Diego Yurkievich, Chief Creative Officer at Conill.
The current price for a 30 second slot is over $5 million. In your opinion is the spend worth it?
It all depends how those 30 seconds are used. We know the audience is there and it is engaged. If the idea is wonderful, makes connections and is memorable, then it’s priceless. Now, if you don’t have a great idea or if it’s just there to make noise, then you are wasting a big opportunity and quite a bit of budget.

It’s a great responsibility.
Is there a demographic you believe Super Bowl advertisers have failed to target or a business sector that is underrepresented?
The Super Bowl is a cultural phenomenon in the US and it tends to cut-across segments. Messages among multicultural audiences tend to be underrepresented, but the biggest targeting failure by far, is when brands do not speak authentically to their true audiences in favor of trying to appeal to everyone.
Who do you think is the ‘brand to watch’ at this year’s Super Bowl?
Do you think advertisers can benefit from taking a political/social stance in the Super Bowl?
That’s a complicated subject in such a politically-charged environment. Consumers do increasingly like brands to have a personality, and to understand where they stand on some matters.

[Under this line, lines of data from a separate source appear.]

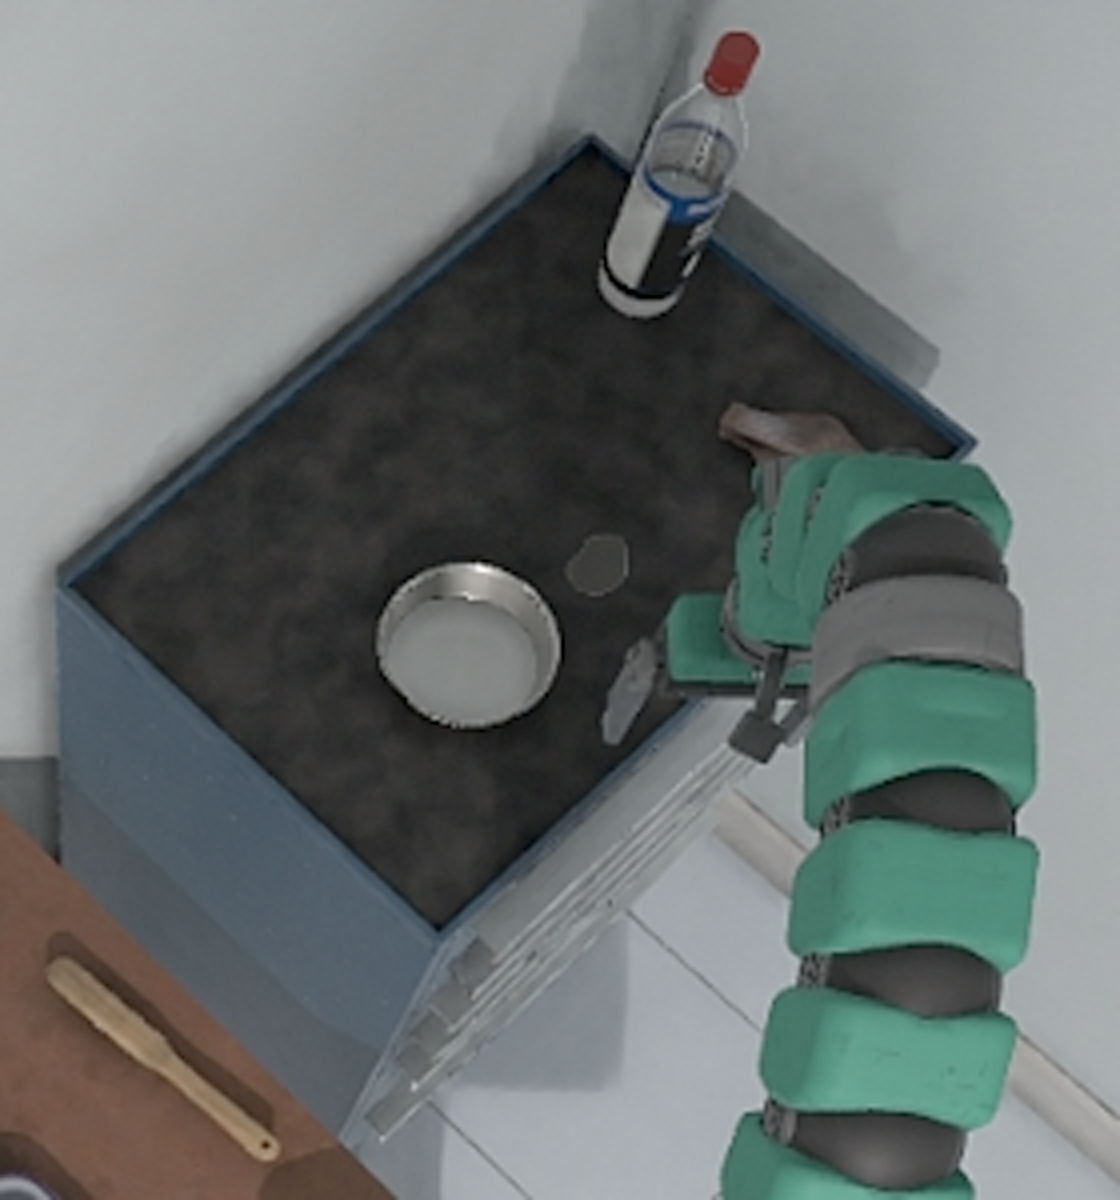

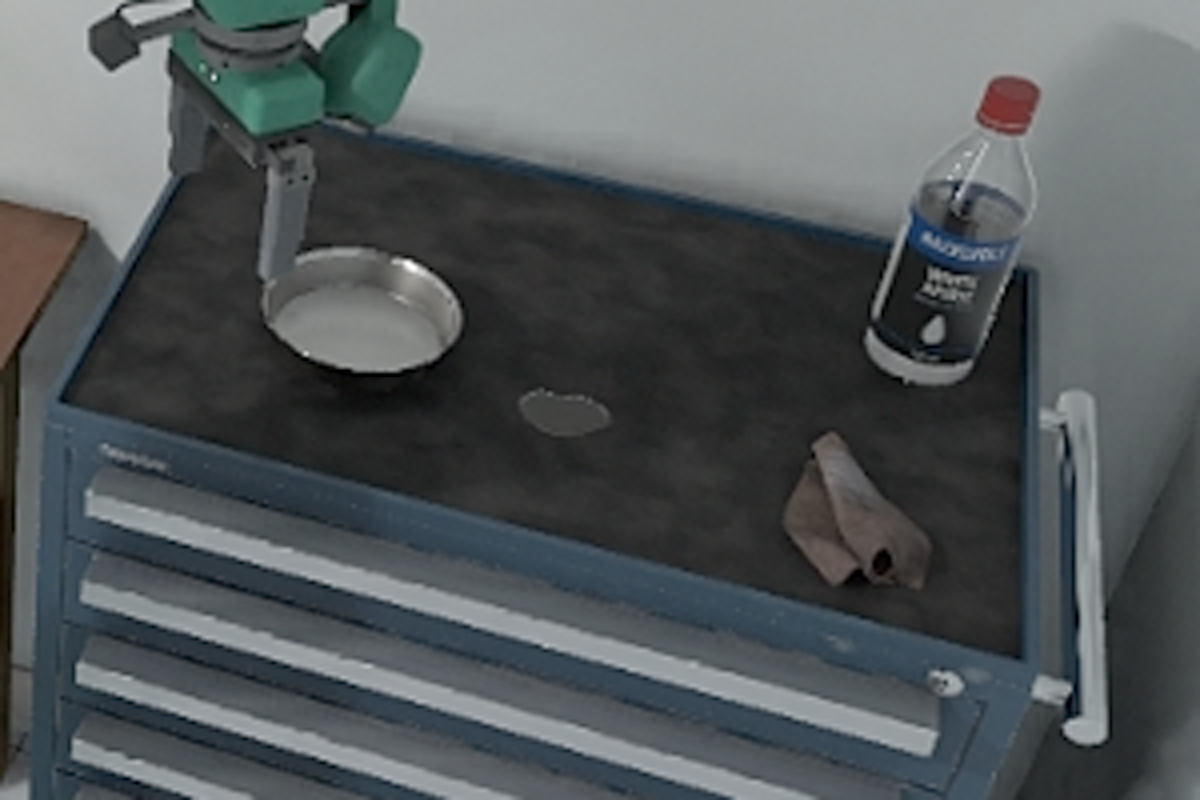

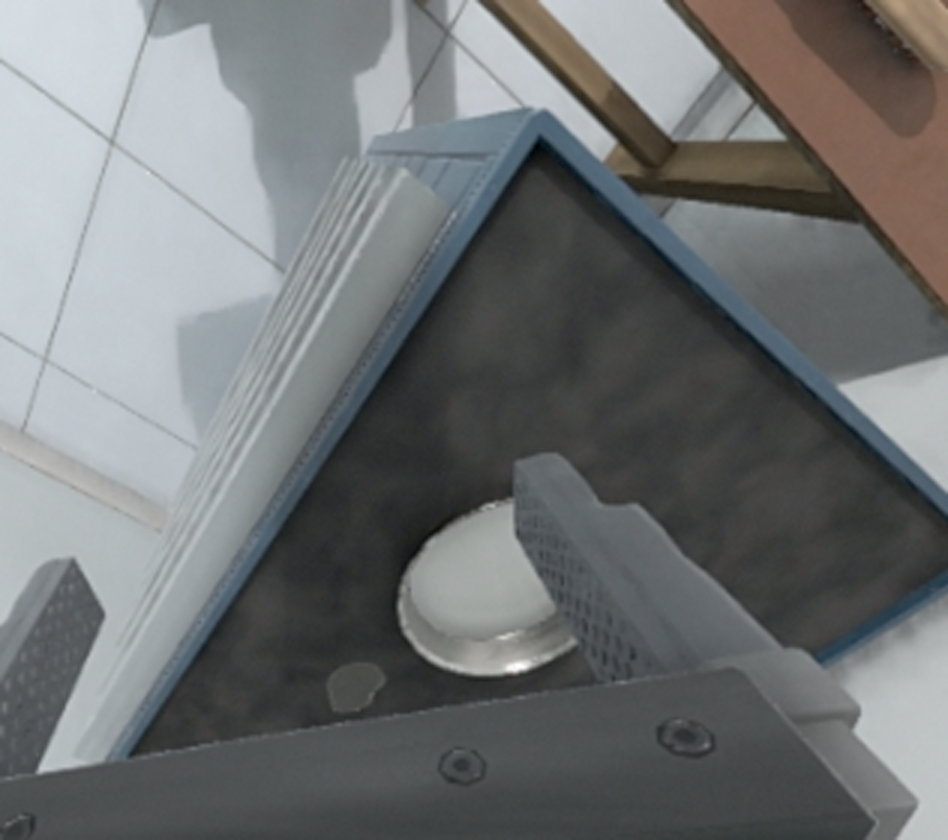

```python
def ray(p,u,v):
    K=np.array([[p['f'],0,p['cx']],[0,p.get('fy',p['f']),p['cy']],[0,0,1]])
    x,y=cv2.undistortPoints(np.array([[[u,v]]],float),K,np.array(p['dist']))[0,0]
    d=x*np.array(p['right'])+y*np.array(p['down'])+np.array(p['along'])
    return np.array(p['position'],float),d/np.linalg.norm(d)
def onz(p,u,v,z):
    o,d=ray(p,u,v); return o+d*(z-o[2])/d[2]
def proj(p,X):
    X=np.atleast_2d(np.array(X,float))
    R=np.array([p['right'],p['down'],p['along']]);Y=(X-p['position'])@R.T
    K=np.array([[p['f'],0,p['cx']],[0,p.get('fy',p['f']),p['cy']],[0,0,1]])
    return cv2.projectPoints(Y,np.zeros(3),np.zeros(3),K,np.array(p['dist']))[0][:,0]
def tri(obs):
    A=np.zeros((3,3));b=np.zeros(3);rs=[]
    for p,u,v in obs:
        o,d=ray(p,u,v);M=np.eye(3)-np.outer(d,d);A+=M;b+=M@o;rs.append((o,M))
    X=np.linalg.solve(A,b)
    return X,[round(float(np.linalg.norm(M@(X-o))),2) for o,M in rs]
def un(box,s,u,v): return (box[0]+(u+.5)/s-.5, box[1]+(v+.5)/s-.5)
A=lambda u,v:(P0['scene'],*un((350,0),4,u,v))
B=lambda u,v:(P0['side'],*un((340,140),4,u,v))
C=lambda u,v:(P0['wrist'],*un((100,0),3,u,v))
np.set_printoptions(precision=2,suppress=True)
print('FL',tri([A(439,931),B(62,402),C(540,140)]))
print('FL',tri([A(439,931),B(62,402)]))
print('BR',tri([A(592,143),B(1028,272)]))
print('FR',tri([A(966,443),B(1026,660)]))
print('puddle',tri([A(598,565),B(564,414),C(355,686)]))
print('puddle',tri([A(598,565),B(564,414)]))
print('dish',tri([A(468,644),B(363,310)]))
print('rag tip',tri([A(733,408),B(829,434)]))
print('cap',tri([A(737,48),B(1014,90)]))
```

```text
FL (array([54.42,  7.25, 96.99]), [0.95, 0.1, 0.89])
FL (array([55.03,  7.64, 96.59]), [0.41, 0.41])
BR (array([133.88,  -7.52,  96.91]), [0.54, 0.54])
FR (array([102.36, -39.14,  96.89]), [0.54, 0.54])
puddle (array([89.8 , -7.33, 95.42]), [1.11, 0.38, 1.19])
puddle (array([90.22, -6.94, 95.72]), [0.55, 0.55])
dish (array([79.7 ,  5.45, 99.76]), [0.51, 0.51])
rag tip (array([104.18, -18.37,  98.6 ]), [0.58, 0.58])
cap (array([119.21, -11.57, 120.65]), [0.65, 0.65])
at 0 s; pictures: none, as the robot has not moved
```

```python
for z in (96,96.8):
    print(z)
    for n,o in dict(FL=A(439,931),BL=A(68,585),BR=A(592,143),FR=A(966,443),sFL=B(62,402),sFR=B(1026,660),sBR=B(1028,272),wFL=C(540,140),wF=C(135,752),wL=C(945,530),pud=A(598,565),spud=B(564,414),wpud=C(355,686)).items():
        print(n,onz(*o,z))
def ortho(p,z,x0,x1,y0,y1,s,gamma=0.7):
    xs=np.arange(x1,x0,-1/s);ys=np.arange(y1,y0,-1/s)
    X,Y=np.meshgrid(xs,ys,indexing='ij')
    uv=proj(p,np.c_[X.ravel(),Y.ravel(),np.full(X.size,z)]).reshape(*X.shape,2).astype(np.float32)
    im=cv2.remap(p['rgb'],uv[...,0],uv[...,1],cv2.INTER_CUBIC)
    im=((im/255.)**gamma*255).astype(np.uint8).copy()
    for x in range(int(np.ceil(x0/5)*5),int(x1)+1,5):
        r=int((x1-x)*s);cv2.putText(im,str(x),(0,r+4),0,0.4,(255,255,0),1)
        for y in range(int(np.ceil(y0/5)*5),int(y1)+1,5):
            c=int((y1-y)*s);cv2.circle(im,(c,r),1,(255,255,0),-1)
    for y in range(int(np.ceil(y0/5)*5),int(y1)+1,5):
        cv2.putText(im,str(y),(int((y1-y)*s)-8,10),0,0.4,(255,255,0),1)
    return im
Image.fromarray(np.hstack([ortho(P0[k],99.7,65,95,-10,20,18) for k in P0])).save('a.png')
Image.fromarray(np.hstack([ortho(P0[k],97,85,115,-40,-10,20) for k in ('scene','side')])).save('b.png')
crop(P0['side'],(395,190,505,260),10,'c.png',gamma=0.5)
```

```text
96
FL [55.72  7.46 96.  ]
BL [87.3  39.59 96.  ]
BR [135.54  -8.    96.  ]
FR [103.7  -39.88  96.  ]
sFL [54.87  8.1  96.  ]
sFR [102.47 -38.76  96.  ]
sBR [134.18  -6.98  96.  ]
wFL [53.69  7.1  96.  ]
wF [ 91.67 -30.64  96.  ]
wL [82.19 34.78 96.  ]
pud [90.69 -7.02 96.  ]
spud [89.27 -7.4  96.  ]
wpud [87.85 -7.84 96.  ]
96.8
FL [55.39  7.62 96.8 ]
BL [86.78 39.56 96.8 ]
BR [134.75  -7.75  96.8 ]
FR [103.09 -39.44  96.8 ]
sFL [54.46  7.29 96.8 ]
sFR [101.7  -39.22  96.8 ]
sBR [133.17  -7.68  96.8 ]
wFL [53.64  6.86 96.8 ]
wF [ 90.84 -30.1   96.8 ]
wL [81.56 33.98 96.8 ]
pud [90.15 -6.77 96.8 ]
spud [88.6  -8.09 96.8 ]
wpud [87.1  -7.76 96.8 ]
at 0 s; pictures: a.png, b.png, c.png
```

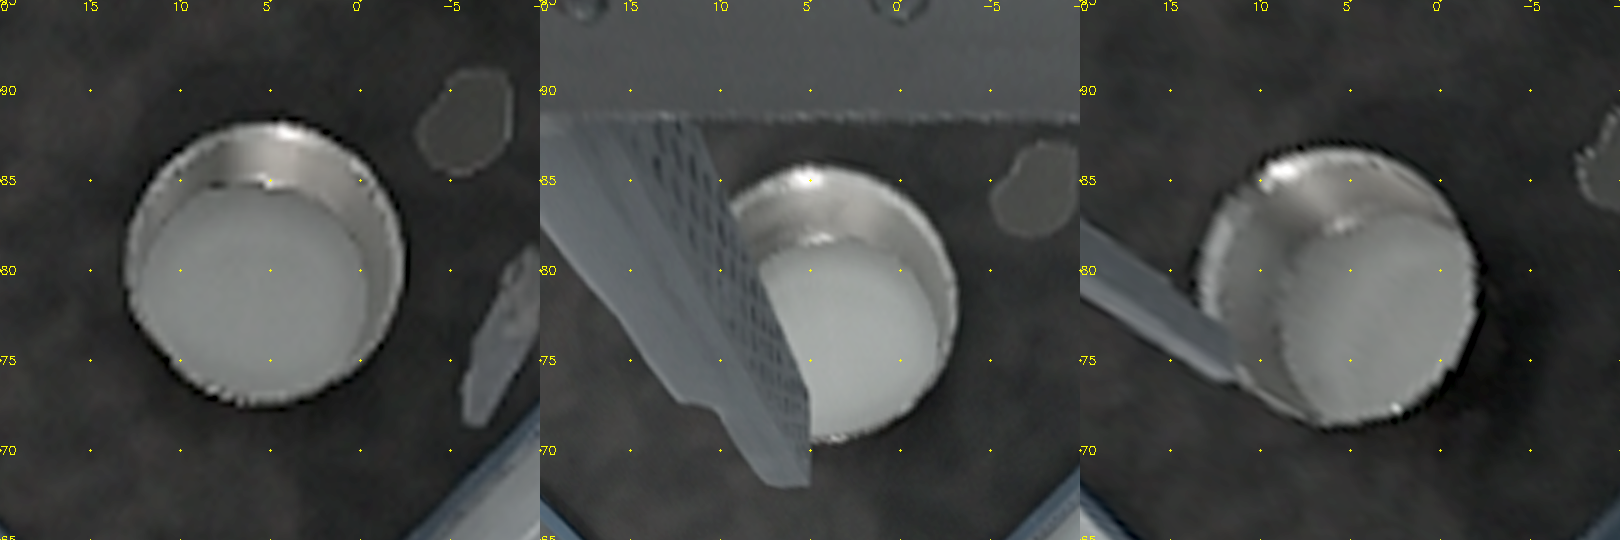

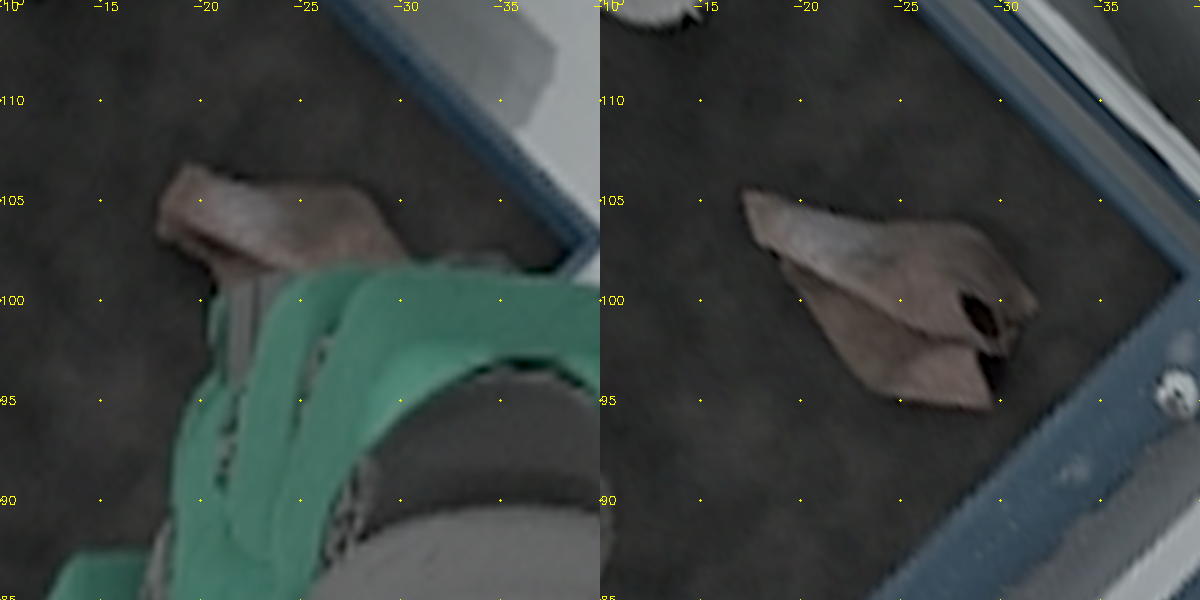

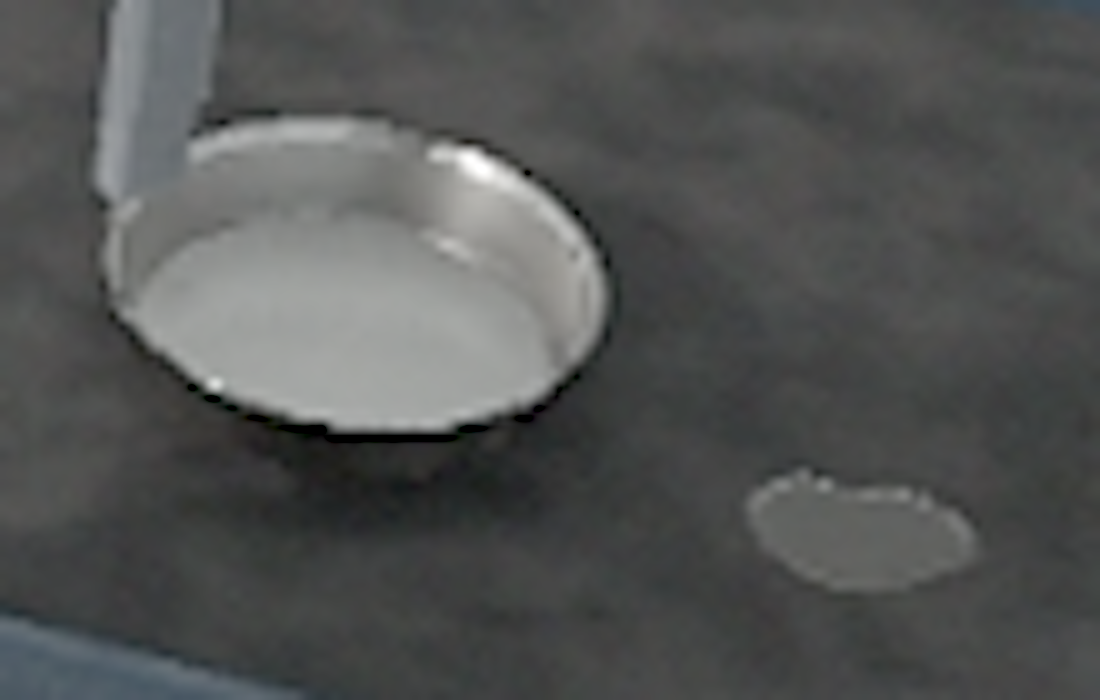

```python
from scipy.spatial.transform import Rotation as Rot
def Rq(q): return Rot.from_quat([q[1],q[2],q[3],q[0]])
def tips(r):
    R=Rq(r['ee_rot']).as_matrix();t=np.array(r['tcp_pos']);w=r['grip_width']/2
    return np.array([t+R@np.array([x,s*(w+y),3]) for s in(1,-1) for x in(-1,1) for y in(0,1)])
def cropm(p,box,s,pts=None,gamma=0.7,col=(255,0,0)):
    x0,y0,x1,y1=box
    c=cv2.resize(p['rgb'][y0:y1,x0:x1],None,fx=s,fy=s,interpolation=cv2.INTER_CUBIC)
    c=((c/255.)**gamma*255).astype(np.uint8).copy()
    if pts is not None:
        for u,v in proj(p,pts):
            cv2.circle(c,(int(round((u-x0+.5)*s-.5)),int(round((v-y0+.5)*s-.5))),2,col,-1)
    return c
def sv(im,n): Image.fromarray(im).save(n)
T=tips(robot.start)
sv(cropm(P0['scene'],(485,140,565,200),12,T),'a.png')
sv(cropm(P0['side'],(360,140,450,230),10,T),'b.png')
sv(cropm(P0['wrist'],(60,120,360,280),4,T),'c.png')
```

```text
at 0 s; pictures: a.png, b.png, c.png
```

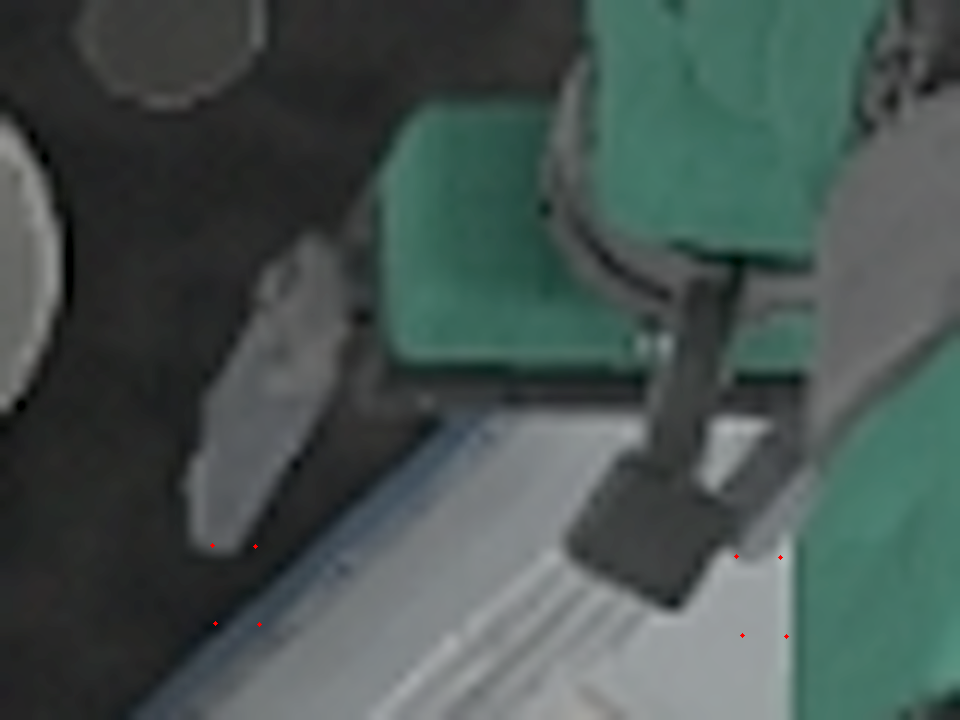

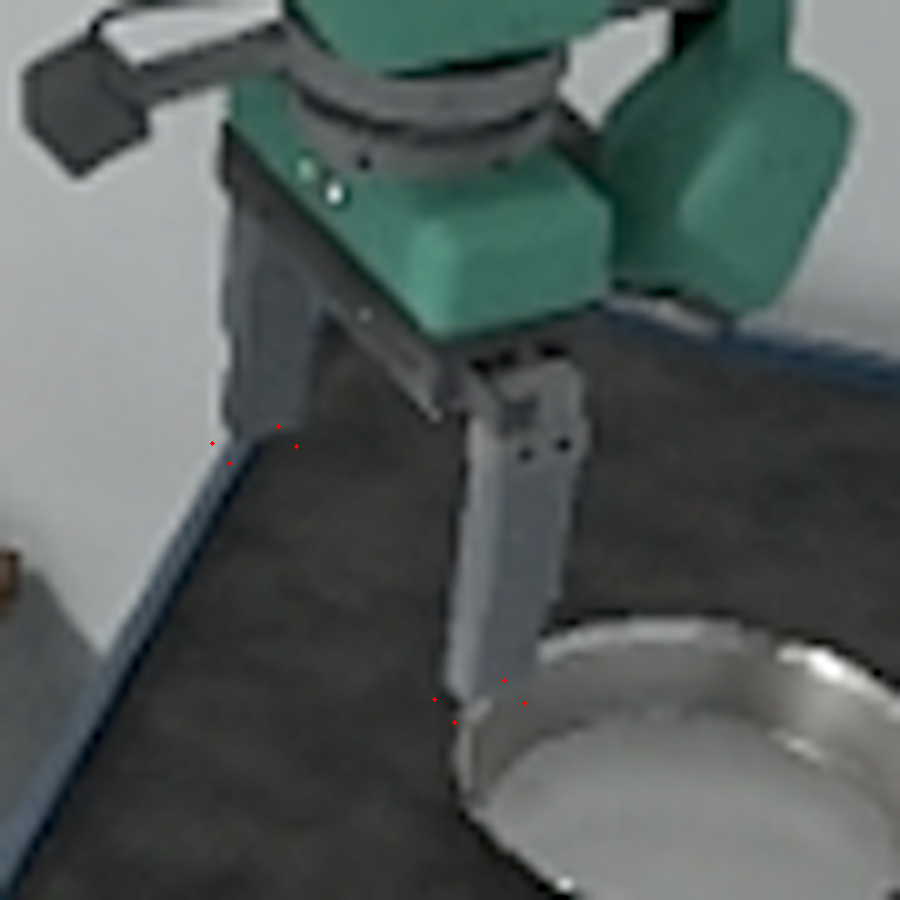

It depends very much, on what kind of brand you are. Does your product or service have a natural connection? If you are true and authentic to your brand character, you can inspire deeper connections with your audience.
Are there any fumbled opportunities that come to mind when you think of past Super Bowl advertising?
There are terrific successes and missed opportunities during every Super Bowl or other big event. And I’m not talking about the ones critics will pan on Monday. As I said earlier, when you develop and execute a communication that’s not on-character or speaking to their true audience.

You can have a gut-busting hilarious or poignant commercial that people will enjoy, but they won’t remember the product or service the next day. They’ll just recall the entertainment value. That’s a big miss in my book.
Eagles or Patriots?
My heart is with the Eagles. My money is on the Pats.
What is your favorite Super Bowl ad of all time?
Apple’s 1984. It may seem cliché in creative circles, but it is “THE” Superbowl ad.